Chapter 3

The afternoon sunlight poured through the front windows of Annie’s Antiques, turning dust motes into drifting gold and throwing long shadows across the chaos that had once been her carefully staged displays. Annie paused just inside the doorway and forced herself to take it in with fresh eyes.

Overturned chairs. A toppled side table. A display case shifted inches off center, like the shop itself had flinched.

After seeing Uncle Eric’s blood on her kitchen floor, this damage should have felt small. It did—and it didn’t.
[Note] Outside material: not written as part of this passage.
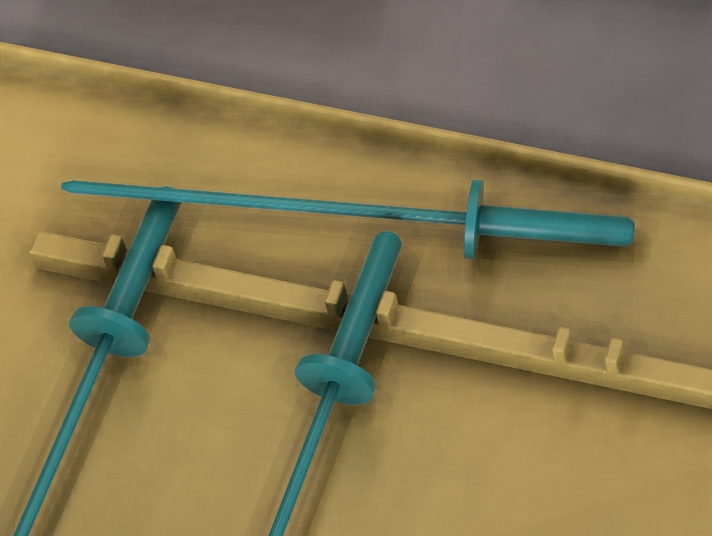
The mess looked like a stranger’s hands had been everywhere, touching what wasn’t theirs, rearranging her life with careless force.

Jack stepped in behind her, the door closing with a muted thud that seemed too final in the hollowed space.

He’d insisted on coming with her after the hospital—said he wasn’t comfortable letting her walk back into this alone, not when someone had already proven they would hurt people to get what they wanted.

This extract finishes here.